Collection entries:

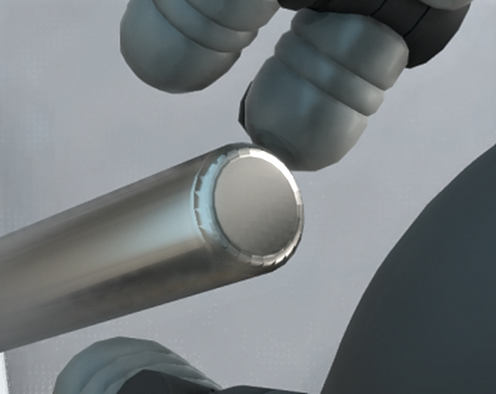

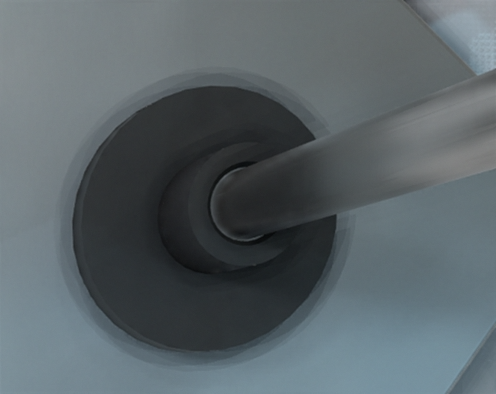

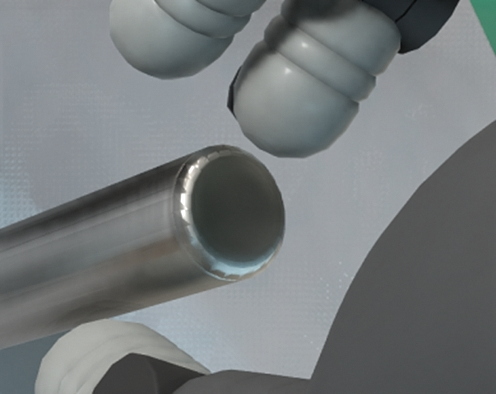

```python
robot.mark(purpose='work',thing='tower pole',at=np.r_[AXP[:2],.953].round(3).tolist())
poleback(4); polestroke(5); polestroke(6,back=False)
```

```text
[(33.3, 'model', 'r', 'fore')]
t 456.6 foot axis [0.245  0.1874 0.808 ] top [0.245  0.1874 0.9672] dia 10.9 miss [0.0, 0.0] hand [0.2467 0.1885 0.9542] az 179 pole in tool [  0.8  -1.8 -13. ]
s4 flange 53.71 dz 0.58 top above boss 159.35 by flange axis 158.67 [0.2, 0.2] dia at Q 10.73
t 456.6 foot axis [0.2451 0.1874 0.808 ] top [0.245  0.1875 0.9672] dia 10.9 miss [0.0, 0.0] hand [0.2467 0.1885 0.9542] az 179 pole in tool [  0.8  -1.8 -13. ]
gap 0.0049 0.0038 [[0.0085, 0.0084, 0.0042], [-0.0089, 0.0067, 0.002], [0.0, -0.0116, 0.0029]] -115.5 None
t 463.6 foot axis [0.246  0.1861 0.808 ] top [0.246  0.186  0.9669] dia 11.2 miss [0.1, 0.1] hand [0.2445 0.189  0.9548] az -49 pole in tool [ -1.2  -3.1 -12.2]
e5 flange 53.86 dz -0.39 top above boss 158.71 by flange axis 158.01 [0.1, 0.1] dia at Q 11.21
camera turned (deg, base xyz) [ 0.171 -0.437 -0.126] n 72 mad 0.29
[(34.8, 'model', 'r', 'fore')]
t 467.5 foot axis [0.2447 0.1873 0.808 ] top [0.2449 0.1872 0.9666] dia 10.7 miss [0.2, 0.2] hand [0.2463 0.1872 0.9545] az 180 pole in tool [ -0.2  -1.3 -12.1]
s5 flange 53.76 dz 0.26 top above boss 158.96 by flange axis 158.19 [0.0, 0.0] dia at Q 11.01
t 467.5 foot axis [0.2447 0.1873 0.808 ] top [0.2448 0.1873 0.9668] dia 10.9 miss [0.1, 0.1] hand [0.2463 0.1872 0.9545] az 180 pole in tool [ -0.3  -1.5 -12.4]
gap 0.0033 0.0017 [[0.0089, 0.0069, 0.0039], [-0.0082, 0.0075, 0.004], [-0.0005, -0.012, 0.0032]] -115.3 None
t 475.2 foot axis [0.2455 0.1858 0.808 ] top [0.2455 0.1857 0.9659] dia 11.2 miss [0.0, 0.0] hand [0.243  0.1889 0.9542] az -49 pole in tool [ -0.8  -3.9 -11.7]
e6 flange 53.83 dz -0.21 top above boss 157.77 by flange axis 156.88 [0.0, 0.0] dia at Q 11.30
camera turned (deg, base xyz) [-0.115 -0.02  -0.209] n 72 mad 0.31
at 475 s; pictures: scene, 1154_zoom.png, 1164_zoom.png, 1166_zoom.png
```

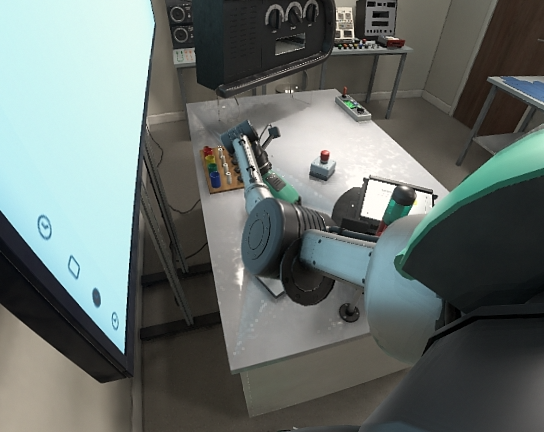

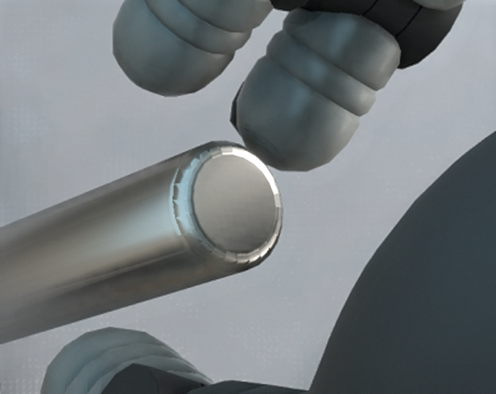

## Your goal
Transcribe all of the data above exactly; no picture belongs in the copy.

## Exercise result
```python
robot.mark(purpose='work',thing='tower pole',at=np.r_[AXP[:2],.953].round(3).tolist())
poleback(4); polestroke(5); polestroke(6,back=False)
```

```text
[(33.3, 'model', 'r', 'fore')]
t 456.6 foot axis [0.245  0.1874 0.808 ] top [0.245  0.1874 0.9672] dia 10.9 miss [0.0, 0.0] hand [0.2467 0.1885 0.9542] az 179 pole in tool [  0.8  -1.8 -13. ]
s4 flange 53.71 dz 0.58 top above boss 159.35 by flange axis 158.67 [0.2, 0.2] dia at Q 10.73
t 456.6 foot axis [0.2451 0.1874 0.808 ] top [0.245  0.1875 0.9672] dia 10.9 miss [0.0, 0.0] hand [0.2467 0.1885 0.9542] az 179 pole in tool [  0.8  -1.8 -13. ]
gap 0.0049 0.0038 [[0.0085, 0.0084, 0.0042], [-0.0089, 0.0067, 0.002], [0.0, -0.0116, 0.0029]] -115.5 None
t 463.6 foot axis [0.246  0.1861 0.808 ] top [0.246  0.186  0.9669] dia 11.2 miss [0.1, 0.1] hand [0.2445 0.189  0.9548] az -49 pole in tool [ -1.2  -3.1 -12.2]
e5 flange 53.86 dz -0.39 top above boss 158.71 by flange axis 158.01 [0.1, 0.1] dia at Q 11.21
camera turned (deg, base xyz) [ 0.171 -0.437 -0.126] n 72 mad 0.29
[(34.8, 'model', 'r', 'fore')]
t 467.5 foot axis [0.2447 0.1873 0.808 ] top [0.2449 0.1872 0.9666] dia 10.7 miss [0.2, 0.2] hand [0.2463 0.1872 0.9545] az 180 pole in tool [ -0.2  -1.3 -12.1]
s5 flange 53.76 dz 0.26 top above boss 158.96 by flange axis 158.19 [0.0, 0.0] dia at Q 11.01
t 467.5 foot axis [0.2447 0.1873 0.808 ] top [0.2448 0.1873 0.9668] dia 10.9 miss [0.1, 0.1] hand [0.2463 0.1872 0.9545] az 180 pole in tool [ -0.3  -1.5 -12.4]
gap 0.0033 0.0017 [[0.0089, 0.0069, 0.0039], [-0.0082, 0.0075, 0.004], [-0.0005, -0.012, 0.0032]] -115.3 None
t 475.2 foot axis [0.2455 0.1858 0.808 ] top [0.2455 0.1857 0.9659] dia 11.2 miss [0.0, 0.0] hand [0.243  0.1889 0.9542] az -49 pole in tool [ -0.8  -3.9 -11.7]
e6 flange 53.83 dz -0.21 top above boss 157.77 by flange axis 156.88 [0.0, 0.0] dia at Q 11.30
camera turned (deg, base xyz) [-0.115 -0.02  -0.209] n 72 mad 0.31
at 475 s; pictures: scene, 1154_zoom.png, 1164_zoom.png, 1166_zoom.png
```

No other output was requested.